Page 6 of The Stranger in Room Six
My husband keeps another woman’s photograph hidden in his desk.
My skin goes cold. I want to be sick.
I shove it back into the drawer, as if that will make it disappear, but I can still feel the tarty blonde grinning back at me.
I sit there, rocking myself back and forth, numb with disbelief and confusion. So the caller this morning was right. Gerald was – is – having an affair. When had Gerald planned on telling me? What am I going to tell the girls? What is going to become of our family?
Then the anger kicks in. How dare he ruin our lives when I have been hanging on, putting up with our mutual irritation and lack of affection, determined to keep our marriage going for the sake of our children?
Eventually I compose myself, just enough to walk past the receptionist and give a little nod.
I can’t say anything in case I burst into tears.
I need to hold it together for now. I’ll go home and make shepherd’s pie with crispy potato on top, the way we all like it.
I won’t mention the call. I won’t rock the boat, won’t make the same mistake my mother did when she’d discovered my father’s affair.

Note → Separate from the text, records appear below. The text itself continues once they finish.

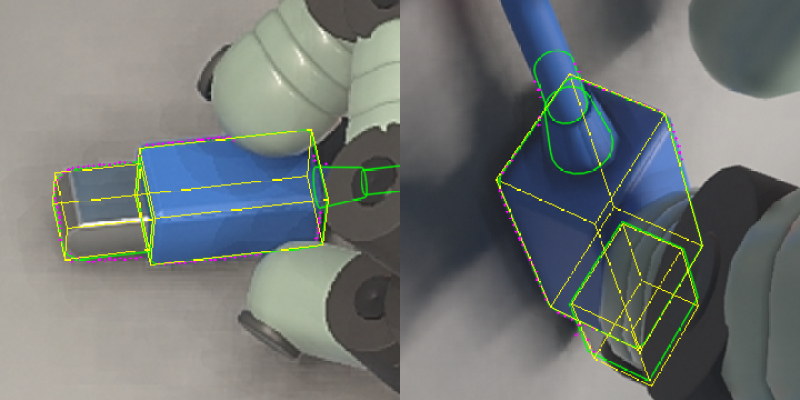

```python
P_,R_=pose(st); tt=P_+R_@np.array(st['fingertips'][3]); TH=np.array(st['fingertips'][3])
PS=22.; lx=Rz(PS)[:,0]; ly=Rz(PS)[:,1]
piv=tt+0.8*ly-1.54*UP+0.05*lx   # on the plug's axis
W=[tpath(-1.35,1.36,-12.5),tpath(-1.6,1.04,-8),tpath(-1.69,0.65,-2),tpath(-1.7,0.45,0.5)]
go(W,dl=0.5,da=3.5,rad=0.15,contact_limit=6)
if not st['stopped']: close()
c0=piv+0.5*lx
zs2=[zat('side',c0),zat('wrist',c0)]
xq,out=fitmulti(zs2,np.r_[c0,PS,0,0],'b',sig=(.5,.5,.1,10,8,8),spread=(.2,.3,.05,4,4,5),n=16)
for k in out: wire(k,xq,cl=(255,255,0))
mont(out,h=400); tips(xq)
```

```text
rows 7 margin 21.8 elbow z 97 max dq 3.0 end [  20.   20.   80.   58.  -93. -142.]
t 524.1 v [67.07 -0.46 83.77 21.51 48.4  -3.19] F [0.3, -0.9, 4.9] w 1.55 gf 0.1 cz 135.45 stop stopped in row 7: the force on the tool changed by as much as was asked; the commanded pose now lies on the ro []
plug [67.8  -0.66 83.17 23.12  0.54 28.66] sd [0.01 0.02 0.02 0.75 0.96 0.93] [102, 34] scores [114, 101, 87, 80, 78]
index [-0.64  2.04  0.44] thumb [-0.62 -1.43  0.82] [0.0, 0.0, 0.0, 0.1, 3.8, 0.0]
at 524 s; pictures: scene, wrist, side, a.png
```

I’ll turn a blind eye and hope that this transgression, for surely that’s what this is, will pass.
It might sound old-fashioned, but it will be better for everyone. I’m not allowing my children to grow up without a resident father like I had to.
In a daze, I make my way down the high street. But as I pass Marks & Spencer, I see Gerald walking towards me.
I find myself breaking into a run. ‘I know,’ I shout. ‘I know about Karen.’
Part of me desperately hopes he’ll deny it. But he doesn’t.
His face looks as if he has stepped through an upstairs door to find that there is nothing between him and the ground, twenty feet below. ‘I can explain,’ he croaks.
So it’s true.
‘How could you, Gerald? How could you?’
He shakes his head. ‘It’s complicated.’
Then, to my astonishment, he bursts into tears and opens his arms to hold me. Gerald hasn’t cuddled me for years. And he bloody well isn’t going to do it now.
‘Get away!’ I scream, pushing him. ‘I hate you.’
He falls sideways as if in slow motion. There’s a crack as his head hits the pavement. Blood gushes out.
‘Gerald!’ I scream, dropping down to his side. ‘Gerald! Oh my God. Gerald … Please! Say something.’
But my husband’s eyes are open, staring up to the sky as if in surprise that his past has finally caught up with him.